Mark’s first course is on how to do deal-winning discovery; it includes techniques he’s taught to the top reps and leading sales managers at some of the world’s best companies. The course is universally acclaimed and if you’ve read this far, chances are you will find it useful too.
In this episode:
Host Collin Mitchell and Authentic Sales Leader Mark Kosoglow cover a range of topics pertaining to sales and sales leadership in the very first episode of the Authentic Sales Leader podcast. Some highlights:
- How Mark Kosoglow got into the world of sales (spoiler alert: toys were involved)
- About Mark's first outside sales jobs that taught him plenty of real-world lessons
- Player-coach sales leaders that Mark looked up to and learned from
- What are the non-negotiables at the workplace for sellers and sales leaders alike
- How to deal with different personalities in sales
MARK KOSOGLOW: On his entry into sales and sales leadership
“So I am a habitual lifetime salesperson. The rumor is, according to my parents, I started selling when I was seven years old, on vacation with my parents at my uncle's beach house in Delaware. I took all the toys that I didn't want to play with anymore, put them in a wagon and went door to door and tried to swap them with the neighbors for toys that were more interesting to me. So that's where it all started.”
About sales leadership, he says “I moved into sales leadership when I got tired of developing accounts and wanted to develop people.”
MARK KOSOGLOW: On making a plan and sticking to it, the only way to achieve sales success--
"Planning is hard for a lot of salespeople. I'd say, well, there's two types of salespeople. One is the ‘I plan more than I actually sell and I never actually sell to my plan’. And the other one is ‘I sell and don't plan and planning gets away of my selling’. And what you're trying to create is somebody that is in the context of their strengths and their personality, where along that spectrum do they need to lie? Because we know that both selling and planning are productive behaviors, but how do you find the balance for a person? And so there are certain things that you need to figure out and that should be part of the system that a company gives you."

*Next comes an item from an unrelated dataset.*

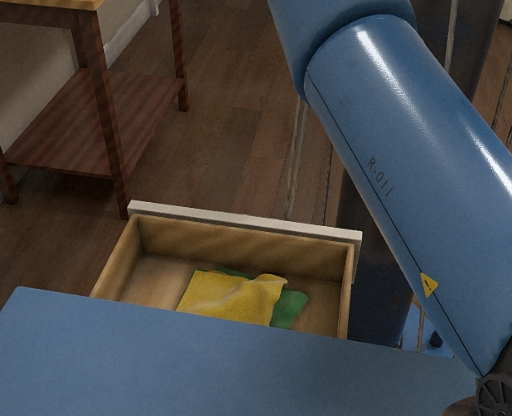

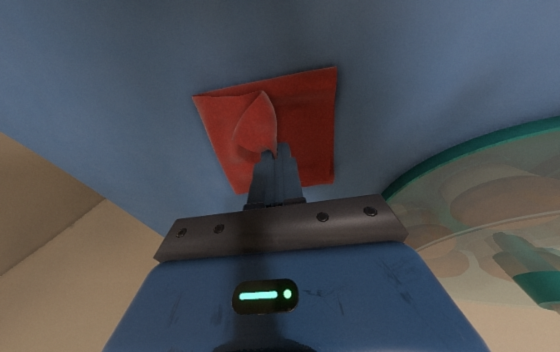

MARK KOSOGLOW: On leading people with different personalities--
“Sales leadership is like parenting. If you give kids guide rails, they're infinitely creative inside those. But if they have no guide rails, then they just are searching for something the whole time, and they never kick into creativity. It really is the paradox of choice. So that's where I think rep personality comes in, create the guide rails – make the non-negotiables clear – and hire people that are willing to work within those guide rails. You need to have a diverse team that approaches the same problems in different ways so you can all learn from each other and represent the people that you're going to be selling to. But that's how I deal with personalities, is to get some guide rails and then, hey, let's figure out what works for you inside of those.”